The value of integrating these technological systems into management, seller, and business structure is described well by the Paris Innovation Review, by exemplifying that for the agricultural businesses, online platforms now serve as a new ‘marketplace’. These ‘marketplaces’ can be utilised in much the same way as the traditional farmers’ market, and often are used by businesses alongside their physical sale points with great success.
CSA’s, fishmongers, and bakers are just some of those that have utilized online and digital platforms as a catch-all to managing orders and marketing directly from a single device. We see this as a beneficial step for the food and agriculture industry, as it has the ability to remove the middleman – allowing producers and farmers to maximise their value, and earn a decent living. Additionally, the benefits of consumer accessibility is greatly multiplied. Keenly felt in our more recent history, the ability to access good quality, healthy, local products has never been more important. And yet, increasingly consumers (and producers) are faced with physical limitations which can minimise availability of sales. Whether this be physically, mentally, or economically, gaining direct access to consumers (and vice versa) greatly affects operational costs, pricing structures, management levels, and efficacy positively.
We also believe that the immediate availability of produce, and of the farmers or artisans story, helps develop a robust interface for human connection. To us, this is a win-win.
By incorporating technology, not only can management of resources and consumer access become more efficient and direct, but the availability of human connection and interaction becomes much more immediate.
We believe in taking advantage of our innovative times to help customers find businesses, and businesses find customers. Our projects aim to utilise this as a positive, integral part of daily communication, marketing, and processing. Rather than removing ourselves from the technological benefits of smartphones, etc., we encourage a symbiotic relationship with these technologies. We need to move forward with the times, in order to ensure long-term survival and sustainable, healthy financial frameworks that meet with customers’ expectations.
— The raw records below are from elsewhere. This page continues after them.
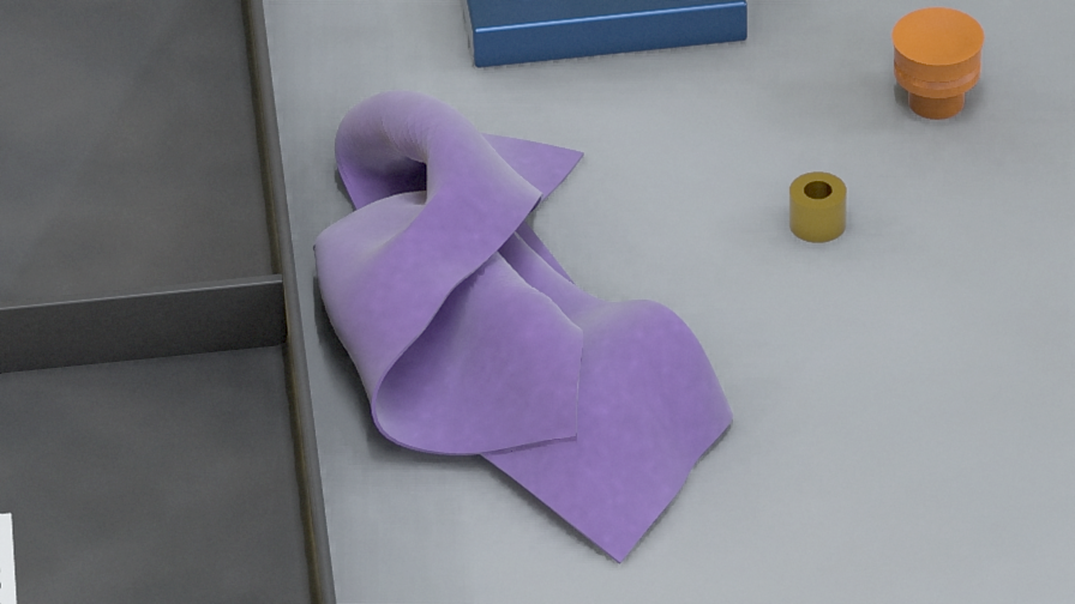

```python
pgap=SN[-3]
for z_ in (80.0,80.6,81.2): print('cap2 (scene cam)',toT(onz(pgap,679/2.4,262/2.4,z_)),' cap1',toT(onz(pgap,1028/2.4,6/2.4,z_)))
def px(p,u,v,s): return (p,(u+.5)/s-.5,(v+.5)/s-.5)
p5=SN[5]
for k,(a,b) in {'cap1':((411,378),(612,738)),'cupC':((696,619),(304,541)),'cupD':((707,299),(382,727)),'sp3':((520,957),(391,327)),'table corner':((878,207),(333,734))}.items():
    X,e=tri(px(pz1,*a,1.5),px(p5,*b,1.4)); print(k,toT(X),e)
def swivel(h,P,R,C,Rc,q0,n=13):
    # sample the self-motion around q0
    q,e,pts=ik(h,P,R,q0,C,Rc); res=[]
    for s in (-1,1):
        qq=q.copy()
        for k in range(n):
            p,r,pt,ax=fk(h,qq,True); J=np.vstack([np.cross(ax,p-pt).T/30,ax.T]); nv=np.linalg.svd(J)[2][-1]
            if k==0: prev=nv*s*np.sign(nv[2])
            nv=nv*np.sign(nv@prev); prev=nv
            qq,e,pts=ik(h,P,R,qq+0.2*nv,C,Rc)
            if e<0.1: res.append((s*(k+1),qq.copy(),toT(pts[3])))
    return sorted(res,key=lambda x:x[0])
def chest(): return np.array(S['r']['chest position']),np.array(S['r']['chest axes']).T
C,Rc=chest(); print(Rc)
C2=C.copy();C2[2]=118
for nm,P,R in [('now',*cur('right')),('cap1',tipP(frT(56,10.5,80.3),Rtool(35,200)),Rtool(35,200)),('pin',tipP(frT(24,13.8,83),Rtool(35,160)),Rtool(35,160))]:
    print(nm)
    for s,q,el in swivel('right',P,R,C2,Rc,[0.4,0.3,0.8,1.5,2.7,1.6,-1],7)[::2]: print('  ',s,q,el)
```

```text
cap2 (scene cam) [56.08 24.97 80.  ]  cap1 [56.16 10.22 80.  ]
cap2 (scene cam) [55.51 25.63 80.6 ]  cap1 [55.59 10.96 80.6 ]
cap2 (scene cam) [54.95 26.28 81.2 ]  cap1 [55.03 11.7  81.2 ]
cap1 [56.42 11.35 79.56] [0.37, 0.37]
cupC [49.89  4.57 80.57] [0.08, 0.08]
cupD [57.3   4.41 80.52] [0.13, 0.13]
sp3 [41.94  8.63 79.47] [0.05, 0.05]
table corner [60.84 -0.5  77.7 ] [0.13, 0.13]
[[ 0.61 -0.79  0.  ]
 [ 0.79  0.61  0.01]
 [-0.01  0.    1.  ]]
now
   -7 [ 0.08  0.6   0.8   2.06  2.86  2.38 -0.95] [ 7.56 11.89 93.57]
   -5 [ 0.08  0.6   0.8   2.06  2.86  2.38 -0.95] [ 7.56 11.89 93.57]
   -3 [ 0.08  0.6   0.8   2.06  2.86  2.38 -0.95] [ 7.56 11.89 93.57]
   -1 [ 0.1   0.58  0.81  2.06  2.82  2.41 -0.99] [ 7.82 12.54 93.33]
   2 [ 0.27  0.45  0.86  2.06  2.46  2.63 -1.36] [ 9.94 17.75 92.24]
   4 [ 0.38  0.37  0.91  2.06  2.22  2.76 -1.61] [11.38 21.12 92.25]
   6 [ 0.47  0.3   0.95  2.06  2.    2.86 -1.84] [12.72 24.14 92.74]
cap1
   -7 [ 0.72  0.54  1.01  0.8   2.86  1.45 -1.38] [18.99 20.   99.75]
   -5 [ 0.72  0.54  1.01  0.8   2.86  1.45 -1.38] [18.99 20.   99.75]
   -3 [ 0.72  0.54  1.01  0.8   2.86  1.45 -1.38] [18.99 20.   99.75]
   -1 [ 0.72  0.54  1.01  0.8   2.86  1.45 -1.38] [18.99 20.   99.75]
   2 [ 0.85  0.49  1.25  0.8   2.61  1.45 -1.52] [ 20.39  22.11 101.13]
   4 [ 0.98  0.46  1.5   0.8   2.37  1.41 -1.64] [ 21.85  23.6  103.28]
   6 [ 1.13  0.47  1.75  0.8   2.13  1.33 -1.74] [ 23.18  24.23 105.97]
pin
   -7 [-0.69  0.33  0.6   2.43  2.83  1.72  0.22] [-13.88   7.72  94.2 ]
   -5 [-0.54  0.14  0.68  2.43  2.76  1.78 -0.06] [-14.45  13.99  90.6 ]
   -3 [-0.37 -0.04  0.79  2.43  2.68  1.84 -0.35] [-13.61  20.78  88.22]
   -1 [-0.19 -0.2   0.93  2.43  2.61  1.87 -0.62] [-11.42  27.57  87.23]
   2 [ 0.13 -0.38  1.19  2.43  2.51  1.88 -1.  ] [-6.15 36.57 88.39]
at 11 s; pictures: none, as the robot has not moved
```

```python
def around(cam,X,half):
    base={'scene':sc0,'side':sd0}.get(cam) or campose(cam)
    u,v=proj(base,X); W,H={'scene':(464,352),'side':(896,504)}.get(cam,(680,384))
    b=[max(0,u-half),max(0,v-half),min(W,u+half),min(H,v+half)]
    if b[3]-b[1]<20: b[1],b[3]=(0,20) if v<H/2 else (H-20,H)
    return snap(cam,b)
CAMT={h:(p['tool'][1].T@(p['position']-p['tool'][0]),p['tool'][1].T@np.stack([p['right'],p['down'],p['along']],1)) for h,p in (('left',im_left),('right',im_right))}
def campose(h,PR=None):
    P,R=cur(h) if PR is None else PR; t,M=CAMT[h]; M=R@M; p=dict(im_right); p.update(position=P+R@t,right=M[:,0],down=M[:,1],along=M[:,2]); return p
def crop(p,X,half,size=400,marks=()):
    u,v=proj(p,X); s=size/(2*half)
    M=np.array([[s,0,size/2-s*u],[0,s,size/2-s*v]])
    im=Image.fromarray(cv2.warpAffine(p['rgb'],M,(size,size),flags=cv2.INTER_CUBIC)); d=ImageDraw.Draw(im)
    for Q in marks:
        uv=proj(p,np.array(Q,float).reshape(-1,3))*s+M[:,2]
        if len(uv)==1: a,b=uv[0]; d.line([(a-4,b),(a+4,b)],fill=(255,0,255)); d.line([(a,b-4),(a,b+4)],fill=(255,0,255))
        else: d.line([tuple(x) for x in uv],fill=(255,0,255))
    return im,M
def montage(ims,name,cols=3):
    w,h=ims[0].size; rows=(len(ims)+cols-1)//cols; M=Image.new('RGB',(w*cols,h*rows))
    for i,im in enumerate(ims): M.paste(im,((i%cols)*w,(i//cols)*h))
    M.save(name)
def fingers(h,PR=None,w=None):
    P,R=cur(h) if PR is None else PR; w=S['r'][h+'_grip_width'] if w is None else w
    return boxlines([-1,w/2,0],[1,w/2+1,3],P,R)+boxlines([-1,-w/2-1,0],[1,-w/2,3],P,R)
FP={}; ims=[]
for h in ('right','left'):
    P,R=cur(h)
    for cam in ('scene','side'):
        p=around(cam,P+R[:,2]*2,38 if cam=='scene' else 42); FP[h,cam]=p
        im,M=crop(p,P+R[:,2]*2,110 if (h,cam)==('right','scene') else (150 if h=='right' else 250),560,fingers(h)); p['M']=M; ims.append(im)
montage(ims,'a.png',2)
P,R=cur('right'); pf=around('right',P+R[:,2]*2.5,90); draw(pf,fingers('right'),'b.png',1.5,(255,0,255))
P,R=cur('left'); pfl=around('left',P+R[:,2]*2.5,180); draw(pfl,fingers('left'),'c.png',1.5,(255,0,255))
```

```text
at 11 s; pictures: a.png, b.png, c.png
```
By minimizing the steps needed to contact a business or provider, it drastically increases the accessibility of a business. Not only does it make it much easier to get in touch with someone, it also allows the consumer or interested parties access to information immediately.
This creates an opportunity for introducing our company and values firsthand, without needing to call someone first. The immediacy of current technology allows individuals to gain a deeper understanding of a business, its values, and ‘buy’ into the ‘idea’ of it early on. It simplifies the marketing process, and involves outside parties directly. It creates a story – a background – that can be communicated and shared, inviting others into your lifestyle and business.
Moving with the times doesn’t necessarily mean leaving the past behind. We believe a hand-made approach can coexist with modern technology. Artisanal products, traditional farming methods, and sustainability can become more accessible, more financially robust, and healthier industries by tailoring in bespoke technological solutions that will minimize financial outputs, generate efficacy, and simplify processes, so you can keep focusing on what you do best.